Auto fahren, das vermisse sie schon. Und wieder einmal auswärts gut essen gehen. Sie habe keine grossen Ansprüche, eigentlich. Die überfüllte Einzimmerwohnung in Walenstadt SG, ihre zehn Jahre alten Kleider, das geht schon. Und Fleisch müsse sie nicht immer essen.
Aber ihr alter Stammtisch, ein paar Dörfer weiter, ihre Leute treffen, reden, das braucht sie, sie hat noch so viel Energie. Man spürt es sofort: an ihrem jugendlichen Gang, an ihren Sprüchen, locker auf den Lippen, immer direkt. Ihr Lebensmotto: Wer sich einsetzt, setzt sich aus. «Ich kann es mir nicht leisten, auswärts zu essen», sagt sie. «Nicht einmal im Monat.» Das fehlt. Der Kaffee ist teuer. Das Bahnbillett ebenso. Und dann hat sie sich verschuldet, schon wieder. Weihnachtszeit, sie will doch Geschenke kaufen.
Ilse C. (72) reicht die Rente nicht zum Leben. 2300 Franken erhält sie im Monat. Sie lebt am Existenzminimum. Weil sie damit ihre Lebenskosten nicht mehr decken kann, bekommt sie zur Rente Ergänzungsleistungen (EL). So wie ihr ergeht es 186 000 älteren Mitmenschen.
Vier Jobs auf einmal
Und doch kommt Ilse C. nicht richtig über die Runden. «Ich kann einfach nicht mit so wenig Geld umgehen.» Noch bis vor drei Jahren hat sie gearbeitet, als Taxifahrerin im Sarganserland. Dann machten die Augen nicht mehr mit.
Einst, da war sie Buchhalterin in einer Bank, ein guter Job. Welche Ironie. «Budgets kann ich gut erstellen. Aber sie einhalten, das ist eine andere Geschichte.» Sie wollte etwas Neues ausprobieren, wurde Alleinsekretärin einer sozialen Institution. Und erlitt ein Burnout. Das war vor knapp 25 Jahren.
Sie wurde arbeitslos, liess sich ihre Pensionskasse auszahlen, wollte sich selbständig machen. Das Geld war schnell aufgebraucht. Dazu ging die Beziehung zu ihrem damaligen Freund in die Brüche. Seither fehlt ihr beides: ein richtiger Mann, ein richtiger Job. Und Kinder hat sie auch keine.
Sie schlug sich mit Teilzeitstellen durch. Es gab Zeiten, da hatte sie gleichzeitig vier verschiedene Jobs. Sie verschuldete sich. Erst mit 5000 Franken. Mit der Zeit wurden daraus 30 000 Franken. Doch irgendwie ging es meist. Am längsten war sie Taxifahrerin, 20 Jahre lang, im Sarganserland.
Reden tut gut
Ein Tag Mitte Dezember. Besorgungstag. Einmal im Monat löst Ilse C. eine Gemeinde-Tageskarte für Einkäufe und Erledigungen. «Öfter kann ich mir die Tageskarte nicht leisten. Erst holt sie ihr Haushaltsgeld ab, bei der Kinder- und Erwachsenenschutzbehörde (Kesb) in Sargans SG. Wie alle zwei Wochen. Vergangenes Jahr wurde bei ihr eine bipolare Störung festgestellt.

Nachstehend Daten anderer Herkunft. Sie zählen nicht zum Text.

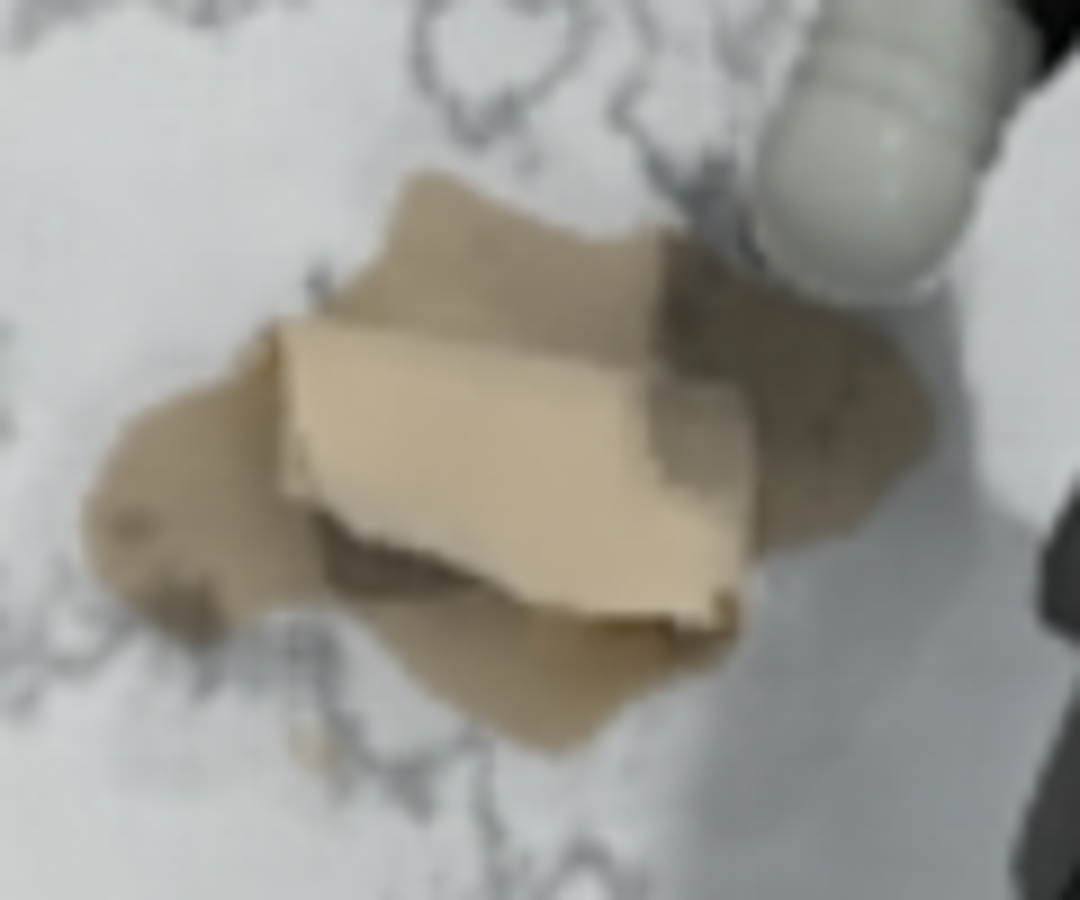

Darauf entschloss sie sich für eine Berufsbeistandschaft. Suchte jemanden, der ihre Finanzlage in Ordnung bringt.
Die Kesb verfügt seither über ihre Finanzen. Ihr Haushaltsgeld kriegt sie bar auf die Hand, 290 Franken alle zwei Wochen. Für Essen, Haushaltsartikel, den Coiffeur, Kleider. Pro Tag sind das 20 Franken. Wenn ihr das Geld nicht reicht, klingelt sie bei ihrer Nachbarin. Die gibt ihr ein 20er-Nötli Vorschuss.
Heute bereut sie den Entscheid, in Beistandschaft zu gehen: «Das macht mich fertig, ich kann nichts selber entscheiden und bin der Behörde völlig ausgeliefert.» Sie schläft schlecht, denkt sogar daran, auszuwandern. Nur so könne sie sich aus der behördlichen Zwangsjacke befreien, sagt sie.
Ilse C. ist in psychologischer Therapie, wegen der Einsamkeit. Das tue gut, einmal in der Woche mit jemandem zu reden, einfach so. Sie hofft, dass es ihr irgendeinmal besser geht mit dem Geld. Dass sie im Lotto gewinnt, vielleicht. Oder noch schöner: «Dass ich einen Mann finde, der mich will.» Sie sagt es mit einem Lächeln.